11/15/07

SCIENCE, TECHNOLOGY, AND

THE ORGANIZATION OF KNOWLEDGE

Saad Z. Nagi ¹

The objectives in this statement are to: clarify what is meant by science and technology; explain the relationships between the two; and distinguish between the ways knowledge is organized for codifying the theoretical principles of disciplines and for applied purposes.  Distinctions have been made among three “ways of knowing”²: theology, in which beliefs are grounded in faith; philosophy, where consistency is the primary criterion for acceptance of systems and arguments; and science, which requires empirical verification of information.  Three sets of criteria are used to identify and evaluate scientific material.³ First, are “norms of correspondence” which refer to “how a theory fits the facts”.  Empirical tests for these norms are anchored in sense observation directly, or by inference.  Second, are “norms of coherence” which pertain to the “integration” of the work being evaluated, into related literature.  Internal integration is concerned with how the various parts of the work itself fit together, while the external level refers to integration within the broader body of related literature.

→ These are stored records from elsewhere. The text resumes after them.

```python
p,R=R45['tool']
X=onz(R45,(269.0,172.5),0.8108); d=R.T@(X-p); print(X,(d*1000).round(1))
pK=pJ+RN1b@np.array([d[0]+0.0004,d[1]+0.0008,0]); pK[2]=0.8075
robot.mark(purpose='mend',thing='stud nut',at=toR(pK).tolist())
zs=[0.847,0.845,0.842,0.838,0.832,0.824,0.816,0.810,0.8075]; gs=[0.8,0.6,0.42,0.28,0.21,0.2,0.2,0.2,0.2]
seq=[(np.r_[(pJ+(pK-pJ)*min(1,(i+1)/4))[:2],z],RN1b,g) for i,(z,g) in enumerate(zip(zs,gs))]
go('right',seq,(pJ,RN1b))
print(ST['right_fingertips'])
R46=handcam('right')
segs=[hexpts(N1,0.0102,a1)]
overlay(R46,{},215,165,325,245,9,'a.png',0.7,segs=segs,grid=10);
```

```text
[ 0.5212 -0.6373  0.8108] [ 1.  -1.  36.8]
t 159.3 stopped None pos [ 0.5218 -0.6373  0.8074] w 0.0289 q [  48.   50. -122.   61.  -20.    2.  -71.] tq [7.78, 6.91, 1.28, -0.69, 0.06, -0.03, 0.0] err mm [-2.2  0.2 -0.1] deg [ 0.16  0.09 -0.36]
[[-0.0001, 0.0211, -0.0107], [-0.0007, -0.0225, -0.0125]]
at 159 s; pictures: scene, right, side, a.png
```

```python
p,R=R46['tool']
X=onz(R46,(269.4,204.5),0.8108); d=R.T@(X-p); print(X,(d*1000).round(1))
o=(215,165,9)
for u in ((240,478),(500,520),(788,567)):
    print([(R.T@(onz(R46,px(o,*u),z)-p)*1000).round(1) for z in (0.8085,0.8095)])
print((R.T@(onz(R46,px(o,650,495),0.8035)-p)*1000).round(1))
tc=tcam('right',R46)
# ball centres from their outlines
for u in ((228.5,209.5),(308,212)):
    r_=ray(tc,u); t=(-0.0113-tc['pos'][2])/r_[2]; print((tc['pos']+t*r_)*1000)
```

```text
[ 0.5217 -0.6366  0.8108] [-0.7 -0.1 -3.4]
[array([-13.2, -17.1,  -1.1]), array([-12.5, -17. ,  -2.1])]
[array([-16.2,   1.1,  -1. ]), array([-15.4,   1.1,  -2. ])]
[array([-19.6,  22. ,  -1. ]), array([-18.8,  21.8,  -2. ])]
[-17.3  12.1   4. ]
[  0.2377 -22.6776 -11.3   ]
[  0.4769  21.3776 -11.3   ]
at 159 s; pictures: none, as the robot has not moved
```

Integration at either level should not be interpreted necessarily to mean conformity to existing literature. At times, new discoveries introduce fundamental change in theories and paradigms. Thus, integration also entails explaining and reconciling the differences in findings. Third, are “pragmatic norms” which relate to the theory’s contributions to the advancement of science itself, and its utility in practical application as in technological developments.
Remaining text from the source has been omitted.